It came to my attention this week that Noah's preschool class is being screened for kindergarten. I love that Noah is already at his big kid school. When Joey was in preschool, he went to a different place, and I had to take a day off of work and bring him in at an appointed time to be tested. Since I didn't know anybody yet, I sat on a chair outside the door, feeling afraid that he'd freeze up and somehow, they wouldn't know that he is special and smart and wonderful. I kept envisioning them swinging the door open wide, irate, screaming, "How could you think this child is suitable for our kindergarten program?" and poor, sweet Joey would be standing there, a new nightmarish memory burned in his brain forever.

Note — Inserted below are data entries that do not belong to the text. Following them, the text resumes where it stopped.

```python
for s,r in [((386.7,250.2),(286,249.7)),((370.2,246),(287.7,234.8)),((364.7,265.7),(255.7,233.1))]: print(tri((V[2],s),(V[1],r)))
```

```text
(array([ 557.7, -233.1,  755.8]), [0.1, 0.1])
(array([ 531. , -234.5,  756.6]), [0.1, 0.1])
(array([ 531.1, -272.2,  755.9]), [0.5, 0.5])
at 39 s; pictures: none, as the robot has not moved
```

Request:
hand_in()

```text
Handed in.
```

That didn't happen, since it's a lovely, cheerful place where everyone is quite nice.
Anyway, none of these fears this time, right? Because Noah's been at this school all year and has already made his mark. At his Christmas concert, it's been said that he "stole the show" because he infused his own, creative big finish to the song his class sang--he swung his arms out wide and carried that last note at least twenty seconds longer than any other kid. At the very least, his preschool teacher would have mentioned to me by now if she thought he wasn't ready for the kindergarten program with which she is quite familiar.
So, yesterday, Noah and I were enjoying the beautiful Buffalo spring weather by having a picnic lunch in the front yard, when I casually asked, "Hey, Noah, did you happen to talk to the kindergarten teacher yesterday or today?"
Noah didn't even look up from his turkey sandwich. "Oh, yeah. Today."
This is my second preschooler, so I'm used to having to prod for more info. "What did you talk about?"
"Oh, Mom." He waved a hand dismissively. "We did some projects. She asked me some questions. It was all smart kid stuff."
This could either mean I'm too stupid to understand, or how could I be so stupid as to have to ask. It was probably a bit of both. Still, I needed more answers.
"What kind of projects? What kinds of questions?"
Noah rolled his eyes and huffed. I was clearly ruining the picnic. "I built with blocks, drew some pictures, wrote my name, and talked about shapes. I told you: smart kid stuff."
"Did she ask you Daddy's name?" I pressed.
"It's Joseph," he said. "Joseph Bielecki, like my brother."
"Yes. And his job? Do you know Daddy's job?"
He frowned a moment. "He counts numbers all day and makes money." When he says this, he doesn't mean that Daddy is the bread-winner. He believes that Joe literally makes money--the green paper stuff that ends up in banks and wallets. I figured this was satisfactory enough, that maybe it was even better than the word "accountant" which I'd filled out on the preliminary forms, since it was his own interpretive definition.
"And did they ask you about Mommy?"
"I know your name is Mary Pat. I also know you used to work, but now you don't, so that's a little confusing."
My heart beat a little faster. "But you do remember what Mommy's job is, right?"
He blanked. "Not really."
"Noah! It's your thing! You tell everyone I have eyes in the back of my head because of my job! Why do I need eyes in the back of my head?"
"Because you're secretly a superhero?"
WHAT???? Now I really started to panic. "Noah, what did you tell your teacher when she asked you all these questions?"
"Oh, that," he said, once again becoming dismissive. "Well, the thing is, Mom, she already knows us because she had Joey. So I figured, she already knew the answers and didn't really need me to tell her."
So. All my calm and cool about the kindergarten screening this time around? Right out the window. Once again, I'll be the nervous parent who raises her hand half-way to get the teacher's attention, and I'll have to ask in my squeaky timid voice, "Did he do okay?" because this time, I have real cause for concern. That little punk!